In photos: Afghans celebrate Eid ul Fitr with joy and hope for the future

Salaam Times

Members of an honour guard greet each other June 15 after offering Eid ul Fitr prayers in Mazar-e-Sharif. [Farshad/Usyan/AFP]

Muslims hug each other after offering prayers at the start of Eid ul Fitr at the Shah-e Do Shamshira mosque in downtown Kabul June 15. [Noorullah Shirzada/AFP]

Women offer prayers at the start of Eid ul Fitr in Herat Province June 15. [Hoshang Hashimi/AFP]

Men offer prayers June 15, the first day of Eid ul Fitr, in Herat Province. [Hoshang Hashimi/AFP]

Boys and girls ride swings and play in Asadabad, Kunar Province, June 15. [Khalid Zerai]

A teenage girl plays traditional music for her friends June 15 in Watapur District, Kunar Province. [Khalid Zerai]

Taliban militants walk on the outskirts of Jalalabad June 16 as they take to the street to celebrate the ceasefire on the second day of Eid ul Fitr. [Noorullah Shirzada/AFP]

Taliban militants ride a motorbike as they celebrate the second day of Eid ul Fitr in the outskirts of Jalalabad June 16. [Noorullah Shirzada/AFP]

Kabul residents welcome Taliban fighters entering the city from Wardak-Ghazni highway June 16. [Andrew Quilty/Twitter]

A woman places a turban on the head of a Taliban fighter as a traditional sign of respect and dignity in Nangarhar Province June 17. A number of women demanded that the militants extend the ceasefire beyond the three days of Eid ul Fitr. [Nangarhar Provincial Media Office/Facebook]

KABUL -- Afghans across the country celebrated a relatively peaceful Eid ul Fitr after the Taliban agreed to a temporary ceasefire with the Afghan government for the three days marking the end of Ramadan.
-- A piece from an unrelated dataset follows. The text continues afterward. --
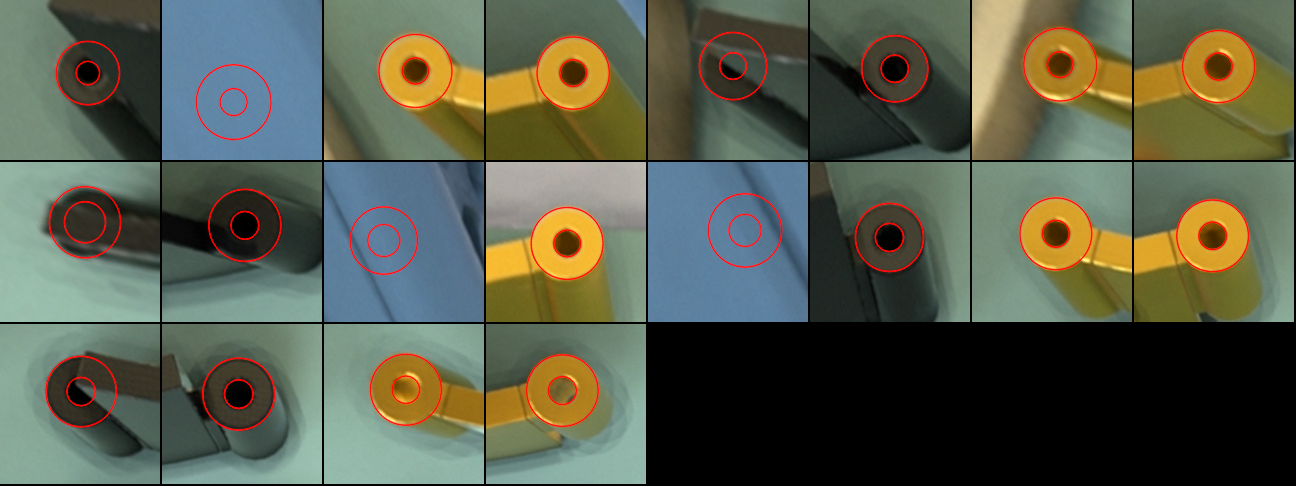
In a bid to bring the Taliban to the negotiating table, the Afghan government on June 7 announced a week-long ceasefire with the group starting June 12. The Taliban agreed to hold the ceasefire June 15-17.
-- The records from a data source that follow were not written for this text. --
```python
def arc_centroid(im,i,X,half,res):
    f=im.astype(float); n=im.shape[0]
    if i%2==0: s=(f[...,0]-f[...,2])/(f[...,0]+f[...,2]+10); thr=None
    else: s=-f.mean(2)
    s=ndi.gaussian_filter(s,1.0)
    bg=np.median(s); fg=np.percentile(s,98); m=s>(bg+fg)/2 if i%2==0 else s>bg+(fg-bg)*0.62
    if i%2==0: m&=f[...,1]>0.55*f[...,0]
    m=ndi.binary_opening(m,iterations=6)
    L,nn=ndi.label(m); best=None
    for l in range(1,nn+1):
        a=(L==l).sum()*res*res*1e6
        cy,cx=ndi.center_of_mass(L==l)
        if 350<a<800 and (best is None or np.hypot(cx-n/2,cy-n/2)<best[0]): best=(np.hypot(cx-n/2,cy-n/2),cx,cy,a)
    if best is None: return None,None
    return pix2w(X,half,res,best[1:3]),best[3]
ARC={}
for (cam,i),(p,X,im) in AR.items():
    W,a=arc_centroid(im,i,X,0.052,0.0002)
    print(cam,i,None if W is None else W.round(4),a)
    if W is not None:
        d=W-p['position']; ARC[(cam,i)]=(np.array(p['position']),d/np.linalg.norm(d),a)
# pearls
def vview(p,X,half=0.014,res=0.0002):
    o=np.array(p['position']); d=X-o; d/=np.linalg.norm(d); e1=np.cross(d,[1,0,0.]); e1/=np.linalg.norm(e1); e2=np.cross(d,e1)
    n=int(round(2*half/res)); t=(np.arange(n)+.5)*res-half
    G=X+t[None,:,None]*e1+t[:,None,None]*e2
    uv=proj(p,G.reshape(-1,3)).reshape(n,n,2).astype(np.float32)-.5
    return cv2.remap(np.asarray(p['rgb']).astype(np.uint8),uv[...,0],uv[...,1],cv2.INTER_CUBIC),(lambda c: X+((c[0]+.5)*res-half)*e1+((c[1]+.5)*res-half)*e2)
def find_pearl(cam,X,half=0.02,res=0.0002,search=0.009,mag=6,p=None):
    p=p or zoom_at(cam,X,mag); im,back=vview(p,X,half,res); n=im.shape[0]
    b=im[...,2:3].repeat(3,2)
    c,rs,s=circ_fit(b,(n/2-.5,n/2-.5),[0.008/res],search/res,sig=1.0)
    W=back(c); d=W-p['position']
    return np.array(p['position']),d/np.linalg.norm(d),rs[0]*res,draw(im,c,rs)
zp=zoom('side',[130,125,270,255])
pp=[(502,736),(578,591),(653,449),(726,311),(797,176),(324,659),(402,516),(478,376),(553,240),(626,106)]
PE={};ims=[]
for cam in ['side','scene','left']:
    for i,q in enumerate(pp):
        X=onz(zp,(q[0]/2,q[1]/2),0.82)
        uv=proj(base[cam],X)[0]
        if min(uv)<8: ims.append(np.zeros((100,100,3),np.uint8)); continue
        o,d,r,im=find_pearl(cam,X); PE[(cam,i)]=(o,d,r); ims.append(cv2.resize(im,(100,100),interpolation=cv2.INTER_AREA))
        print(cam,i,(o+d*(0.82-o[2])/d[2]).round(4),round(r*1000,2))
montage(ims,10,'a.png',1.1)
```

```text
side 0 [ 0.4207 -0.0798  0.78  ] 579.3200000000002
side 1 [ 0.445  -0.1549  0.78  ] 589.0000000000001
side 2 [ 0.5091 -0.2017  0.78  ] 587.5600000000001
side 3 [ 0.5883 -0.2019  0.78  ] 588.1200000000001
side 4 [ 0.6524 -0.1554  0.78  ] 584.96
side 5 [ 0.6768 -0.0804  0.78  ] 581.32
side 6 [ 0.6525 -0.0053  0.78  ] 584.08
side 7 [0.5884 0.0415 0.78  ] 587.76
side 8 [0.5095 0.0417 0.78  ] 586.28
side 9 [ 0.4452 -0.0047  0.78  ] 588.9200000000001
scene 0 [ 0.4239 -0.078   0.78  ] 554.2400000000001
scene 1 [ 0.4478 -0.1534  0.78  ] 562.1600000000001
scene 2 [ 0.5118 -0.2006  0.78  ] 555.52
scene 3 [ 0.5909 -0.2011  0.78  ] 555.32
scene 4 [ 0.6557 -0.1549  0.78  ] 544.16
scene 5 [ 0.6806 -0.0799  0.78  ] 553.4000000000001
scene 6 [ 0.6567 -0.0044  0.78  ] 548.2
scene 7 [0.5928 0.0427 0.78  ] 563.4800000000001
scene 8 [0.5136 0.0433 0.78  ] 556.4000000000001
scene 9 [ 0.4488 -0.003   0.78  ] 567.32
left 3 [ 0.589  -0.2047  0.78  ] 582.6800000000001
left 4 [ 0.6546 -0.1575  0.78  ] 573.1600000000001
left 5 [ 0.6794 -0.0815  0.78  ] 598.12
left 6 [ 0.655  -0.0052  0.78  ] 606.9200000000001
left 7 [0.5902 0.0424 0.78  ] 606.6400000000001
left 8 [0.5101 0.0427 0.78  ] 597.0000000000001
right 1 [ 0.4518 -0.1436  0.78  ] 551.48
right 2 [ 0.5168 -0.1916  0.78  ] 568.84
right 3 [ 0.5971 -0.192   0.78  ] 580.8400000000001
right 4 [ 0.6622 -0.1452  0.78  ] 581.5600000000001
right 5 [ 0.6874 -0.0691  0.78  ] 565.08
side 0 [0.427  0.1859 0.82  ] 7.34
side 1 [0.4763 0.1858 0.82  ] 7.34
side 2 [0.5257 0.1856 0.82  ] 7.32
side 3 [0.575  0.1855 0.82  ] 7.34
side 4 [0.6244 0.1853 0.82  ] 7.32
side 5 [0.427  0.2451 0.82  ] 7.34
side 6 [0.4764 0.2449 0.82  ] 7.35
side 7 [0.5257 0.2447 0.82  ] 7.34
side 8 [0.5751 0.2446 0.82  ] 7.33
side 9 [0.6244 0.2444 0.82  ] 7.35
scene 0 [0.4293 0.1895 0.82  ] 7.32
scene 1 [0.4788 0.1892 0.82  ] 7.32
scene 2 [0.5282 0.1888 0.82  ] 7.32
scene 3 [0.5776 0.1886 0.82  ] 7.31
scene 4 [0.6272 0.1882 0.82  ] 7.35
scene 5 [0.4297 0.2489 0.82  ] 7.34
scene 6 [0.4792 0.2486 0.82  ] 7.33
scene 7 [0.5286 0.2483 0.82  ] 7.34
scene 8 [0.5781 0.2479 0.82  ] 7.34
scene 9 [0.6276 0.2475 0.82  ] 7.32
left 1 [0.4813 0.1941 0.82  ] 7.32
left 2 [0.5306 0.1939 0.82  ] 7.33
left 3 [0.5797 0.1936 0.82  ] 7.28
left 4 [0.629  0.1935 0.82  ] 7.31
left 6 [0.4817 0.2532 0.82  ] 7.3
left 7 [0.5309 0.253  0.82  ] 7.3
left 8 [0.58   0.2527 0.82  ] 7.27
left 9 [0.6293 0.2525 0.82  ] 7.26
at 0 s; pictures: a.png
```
Kabul extended its ceasefire with the Taliban by 10 days on June 17 but said security forces would defend themselves if attacked.
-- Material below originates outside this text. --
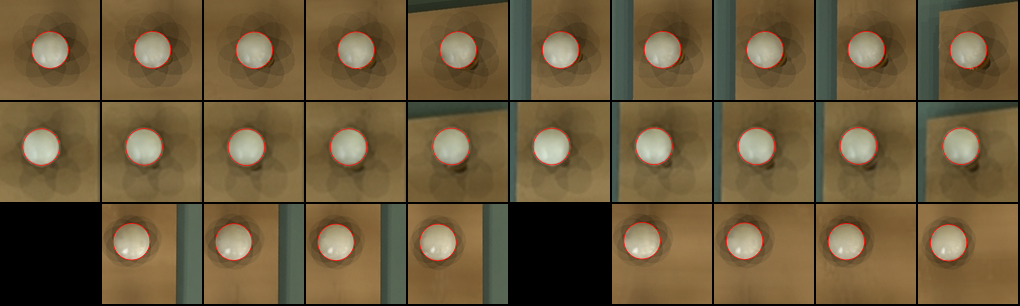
President Ashraf Ghani also requested the Taliban extend their ceasefire, but the militant group said fighting would resume.


Taliban militants and local residents stand on an Afghan National Army (ANA) Humvee as they June 17 celebrate the unprecedented ceasefire on the third day of Eid ul Fitr in Maiwand District of Kandahar Province. [Javed Tanveer/AFP]

But for the three days marking Eid ul Fitr, jubilant scenes of Taliban and Afghan security forces' spontaneous celebrations showed that many fighters on both sides are fed up with fighting.

In scenes unimaginable only a few days ago, Taliban fighters and security forces were seen hugging and taking selfies together around the country.

Civilians, who have borne the brunt of the bloody war, also flocked to greet the insurgents as they entered urban areas that they usually visit only to attack, including Kabul.

"We have held the ceasefire well so far," Taliban commander Baba told AFP during celebrations in Nangarhar June 16.

"Everyone is tired of war, and if our leaders order us to continue the ceasefire, we will hold it forever," he said.

"I used to not buy myself new clothes and shoes because I did not enjoy previous Eids," Helaluddin, 35, a resident of Jalalabad, told Salaam Times. "This year I bought new clothes and a new vest to celebrate a peaceful Eid."

[Khalid Zerai from Kunar Province contributed to this article.]